MMPs are a class of proteases that hydrolyze many types of proteins in extracellular matrix in the presence of zinc ions. There are a variety of bone MMPs, of which MMP-2 was mainly formed by osteoblasts and secreted, while MMP-9 is mainly secreted by osteoclasts. The present study identified that MMP-2 and MMP-9 levels increased after the AGE-BSA addition, in a dose-dependent manner. Previous studies (9) also showed that the upstream products of MMP-2 and MMP-9 were increased by AGEs. When EMMPRIN was constrained, the content of MMP-2 and MMP-9 decreased significantly (10). The findings of the present study show that antibody against EMMPRIN antagonizes MMP-2 and MMP-9, with increased content of COL-I in the culture medium. This result indicates that AGEs increase the secretion of MMP-2 and MMP-9 by promoting EMMPRIN expression, thereby promoting the degradation of COL-I.
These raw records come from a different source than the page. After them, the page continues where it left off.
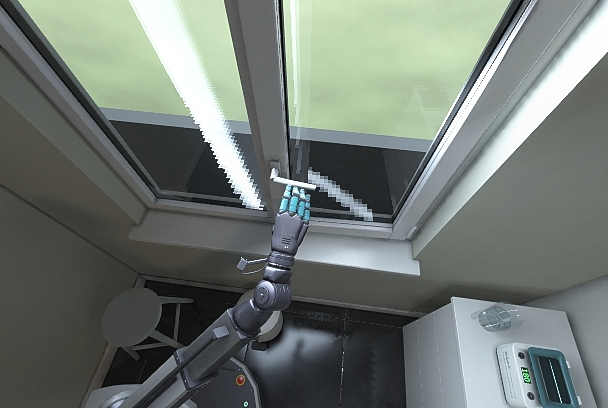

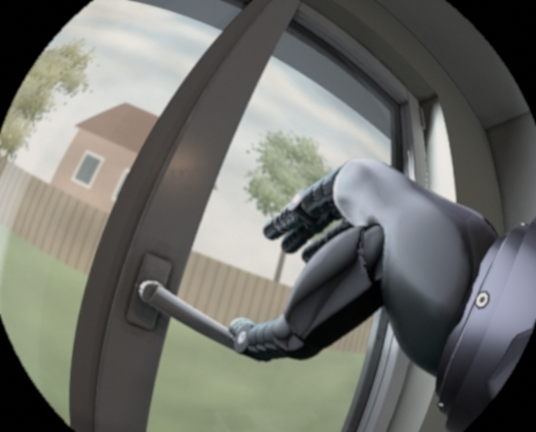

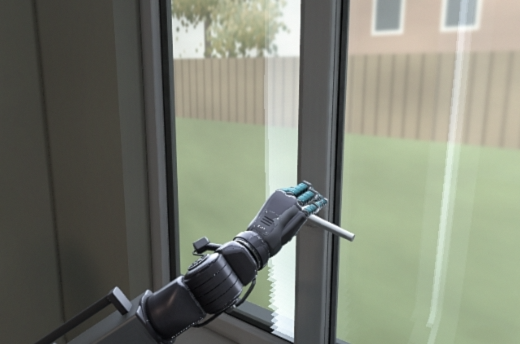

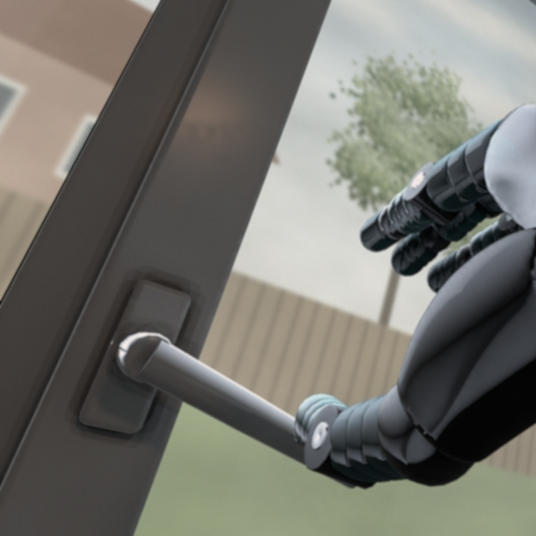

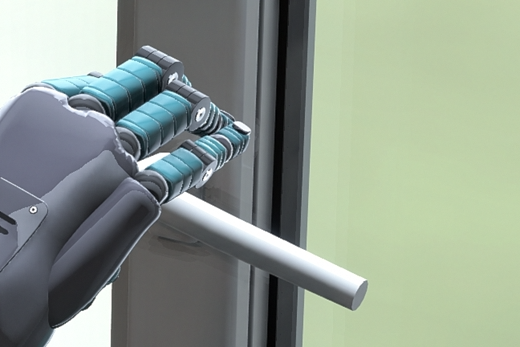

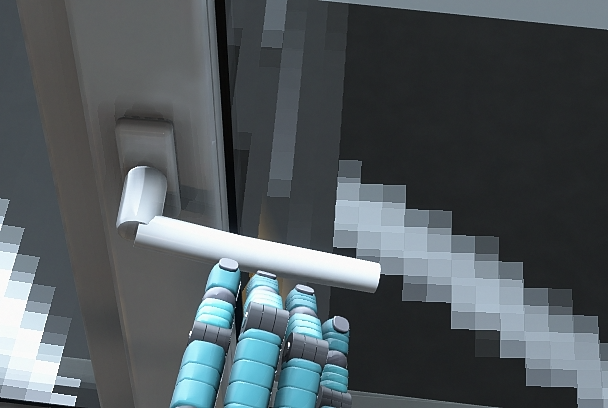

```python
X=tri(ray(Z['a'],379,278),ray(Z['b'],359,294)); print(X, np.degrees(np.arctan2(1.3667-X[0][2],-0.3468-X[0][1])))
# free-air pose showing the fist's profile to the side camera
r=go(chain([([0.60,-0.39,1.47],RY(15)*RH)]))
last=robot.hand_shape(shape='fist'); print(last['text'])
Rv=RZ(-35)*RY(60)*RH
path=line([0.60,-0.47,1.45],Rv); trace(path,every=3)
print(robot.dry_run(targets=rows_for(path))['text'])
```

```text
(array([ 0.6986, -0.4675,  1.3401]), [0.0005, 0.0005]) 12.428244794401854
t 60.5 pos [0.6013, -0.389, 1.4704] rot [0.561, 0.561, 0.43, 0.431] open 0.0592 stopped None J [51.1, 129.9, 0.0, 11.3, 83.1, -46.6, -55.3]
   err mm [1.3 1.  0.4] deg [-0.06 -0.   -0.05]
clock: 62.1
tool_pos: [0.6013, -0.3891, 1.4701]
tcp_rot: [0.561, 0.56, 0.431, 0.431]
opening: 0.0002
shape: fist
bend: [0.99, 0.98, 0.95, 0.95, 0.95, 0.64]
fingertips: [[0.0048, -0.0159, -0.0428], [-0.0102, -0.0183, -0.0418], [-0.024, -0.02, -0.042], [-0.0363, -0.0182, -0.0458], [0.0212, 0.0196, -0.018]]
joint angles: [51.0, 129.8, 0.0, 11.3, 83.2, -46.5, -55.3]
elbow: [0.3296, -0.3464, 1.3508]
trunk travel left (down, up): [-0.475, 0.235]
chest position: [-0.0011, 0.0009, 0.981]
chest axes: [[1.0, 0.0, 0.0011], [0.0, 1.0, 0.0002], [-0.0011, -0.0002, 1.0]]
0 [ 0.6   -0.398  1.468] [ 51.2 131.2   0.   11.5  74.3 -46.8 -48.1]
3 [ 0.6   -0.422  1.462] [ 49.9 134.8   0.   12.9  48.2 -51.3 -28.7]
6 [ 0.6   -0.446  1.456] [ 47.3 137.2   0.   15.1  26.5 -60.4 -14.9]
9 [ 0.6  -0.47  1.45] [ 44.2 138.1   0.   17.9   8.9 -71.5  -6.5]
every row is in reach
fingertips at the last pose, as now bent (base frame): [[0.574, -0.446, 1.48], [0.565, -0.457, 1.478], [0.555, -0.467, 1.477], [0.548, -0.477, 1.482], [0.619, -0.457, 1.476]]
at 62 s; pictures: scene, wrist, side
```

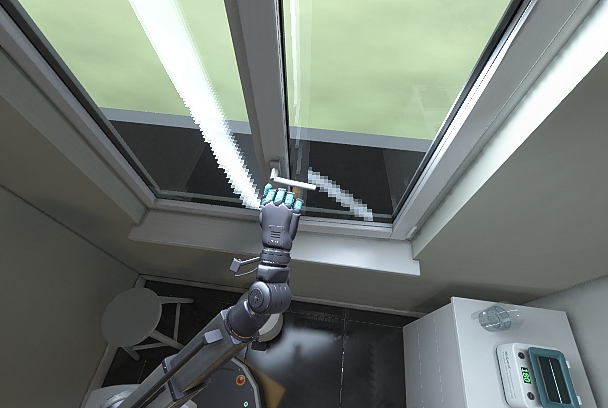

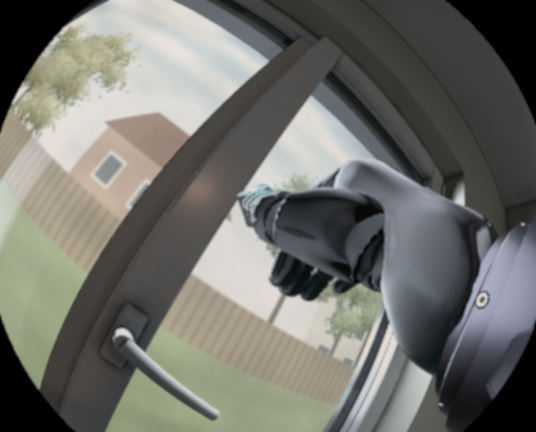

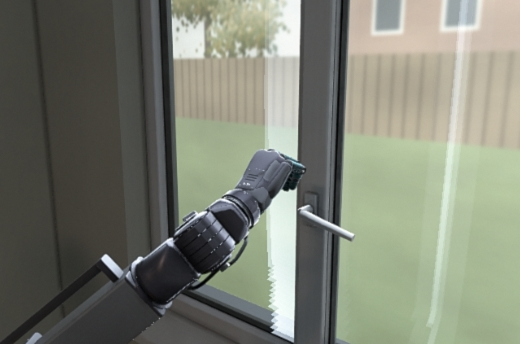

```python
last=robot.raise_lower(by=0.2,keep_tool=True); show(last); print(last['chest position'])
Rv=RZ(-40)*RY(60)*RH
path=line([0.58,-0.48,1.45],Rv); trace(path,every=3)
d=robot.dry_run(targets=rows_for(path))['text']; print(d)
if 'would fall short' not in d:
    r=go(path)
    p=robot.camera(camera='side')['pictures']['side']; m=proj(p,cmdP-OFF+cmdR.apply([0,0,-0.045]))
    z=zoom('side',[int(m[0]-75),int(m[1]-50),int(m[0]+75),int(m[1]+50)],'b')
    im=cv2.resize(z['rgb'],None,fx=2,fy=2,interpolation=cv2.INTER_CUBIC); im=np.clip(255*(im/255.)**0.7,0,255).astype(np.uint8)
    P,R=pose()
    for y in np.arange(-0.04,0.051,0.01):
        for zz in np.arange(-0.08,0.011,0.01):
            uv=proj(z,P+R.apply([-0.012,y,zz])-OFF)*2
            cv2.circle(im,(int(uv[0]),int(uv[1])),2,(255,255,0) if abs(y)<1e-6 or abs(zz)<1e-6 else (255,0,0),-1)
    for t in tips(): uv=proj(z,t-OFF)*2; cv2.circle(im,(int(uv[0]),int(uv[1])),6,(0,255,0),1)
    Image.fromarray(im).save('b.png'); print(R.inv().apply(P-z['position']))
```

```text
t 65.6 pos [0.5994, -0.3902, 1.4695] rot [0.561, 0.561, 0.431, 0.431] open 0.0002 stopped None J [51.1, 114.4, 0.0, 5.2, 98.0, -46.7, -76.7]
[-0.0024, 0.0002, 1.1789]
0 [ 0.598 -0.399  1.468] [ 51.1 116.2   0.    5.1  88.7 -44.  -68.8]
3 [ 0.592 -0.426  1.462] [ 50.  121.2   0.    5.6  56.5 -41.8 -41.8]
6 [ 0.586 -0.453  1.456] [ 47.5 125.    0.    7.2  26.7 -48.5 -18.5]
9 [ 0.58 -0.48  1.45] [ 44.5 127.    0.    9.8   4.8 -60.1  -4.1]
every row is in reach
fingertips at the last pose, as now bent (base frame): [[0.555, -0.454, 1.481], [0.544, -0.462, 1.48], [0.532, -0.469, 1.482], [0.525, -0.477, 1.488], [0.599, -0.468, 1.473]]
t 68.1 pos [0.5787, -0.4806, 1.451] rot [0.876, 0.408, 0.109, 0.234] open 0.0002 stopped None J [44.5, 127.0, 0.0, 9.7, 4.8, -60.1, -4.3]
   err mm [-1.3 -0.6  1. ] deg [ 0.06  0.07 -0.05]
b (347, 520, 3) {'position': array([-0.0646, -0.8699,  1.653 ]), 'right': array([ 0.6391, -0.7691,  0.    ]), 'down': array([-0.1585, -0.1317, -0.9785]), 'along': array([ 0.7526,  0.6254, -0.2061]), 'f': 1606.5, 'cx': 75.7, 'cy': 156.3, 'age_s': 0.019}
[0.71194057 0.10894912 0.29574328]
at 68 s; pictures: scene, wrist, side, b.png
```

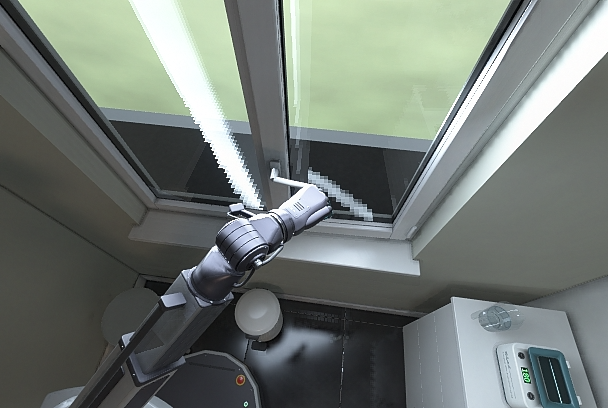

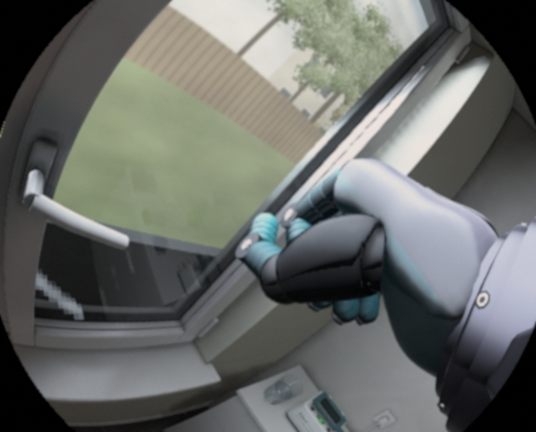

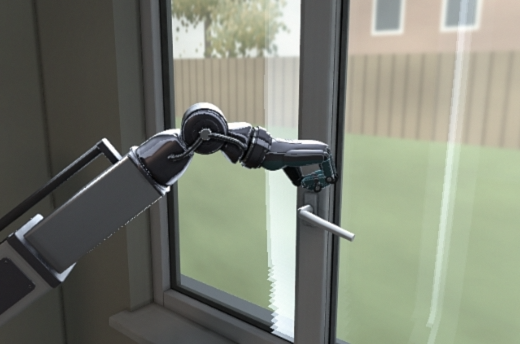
In summary, AGEs can promote the in vitro secretion of MMP-2 and MMP-9, enhancing COL-I degradation. Although COL-I gene expression showed an increase, its degradation may be more than the synthesis. This tilts the balance between COL-I synthesis and degradation, and affects the metabolism of the bone matrix, reduces bone strength and causes pathogenesis of osteoporosis (11).